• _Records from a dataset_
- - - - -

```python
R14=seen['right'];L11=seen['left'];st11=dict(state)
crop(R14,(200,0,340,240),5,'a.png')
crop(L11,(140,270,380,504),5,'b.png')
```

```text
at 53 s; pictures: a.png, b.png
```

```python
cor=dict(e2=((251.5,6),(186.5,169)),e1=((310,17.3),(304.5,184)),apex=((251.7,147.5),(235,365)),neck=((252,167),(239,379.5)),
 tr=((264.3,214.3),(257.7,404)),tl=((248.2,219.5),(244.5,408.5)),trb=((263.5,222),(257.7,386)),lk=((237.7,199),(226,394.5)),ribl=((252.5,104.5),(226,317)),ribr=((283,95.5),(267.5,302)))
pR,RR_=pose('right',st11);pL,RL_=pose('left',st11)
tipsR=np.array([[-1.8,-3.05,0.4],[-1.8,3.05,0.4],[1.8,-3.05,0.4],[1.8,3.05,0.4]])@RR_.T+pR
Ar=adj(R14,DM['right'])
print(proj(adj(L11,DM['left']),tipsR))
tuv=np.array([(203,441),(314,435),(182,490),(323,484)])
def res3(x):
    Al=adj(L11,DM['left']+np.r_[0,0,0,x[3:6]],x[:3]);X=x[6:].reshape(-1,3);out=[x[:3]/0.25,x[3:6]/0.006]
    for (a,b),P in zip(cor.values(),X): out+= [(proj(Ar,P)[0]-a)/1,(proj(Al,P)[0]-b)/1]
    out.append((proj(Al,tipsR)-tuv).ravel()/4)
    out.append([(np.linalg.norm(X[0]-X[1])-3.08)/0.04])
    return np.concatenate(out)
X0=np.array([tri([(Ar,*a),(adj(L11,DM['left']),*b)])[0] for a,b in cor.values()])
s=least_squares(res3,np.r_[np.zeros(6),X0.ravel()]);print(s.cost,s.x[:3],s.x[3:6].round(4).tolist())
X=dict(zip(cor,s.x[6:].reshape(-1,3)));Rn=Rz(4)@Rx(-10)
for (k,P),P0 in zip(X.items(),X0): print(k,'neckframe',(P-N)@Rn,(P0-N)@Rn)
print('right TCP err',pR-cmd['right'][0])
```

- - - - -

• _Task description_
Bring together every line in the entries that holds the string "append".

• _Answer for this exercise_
    out.append((proj(Al,tipsR)-tuv).ravel()/4)
    out.append([(np.linalg.norm(X[0]-X[1])-3.08)/0.04])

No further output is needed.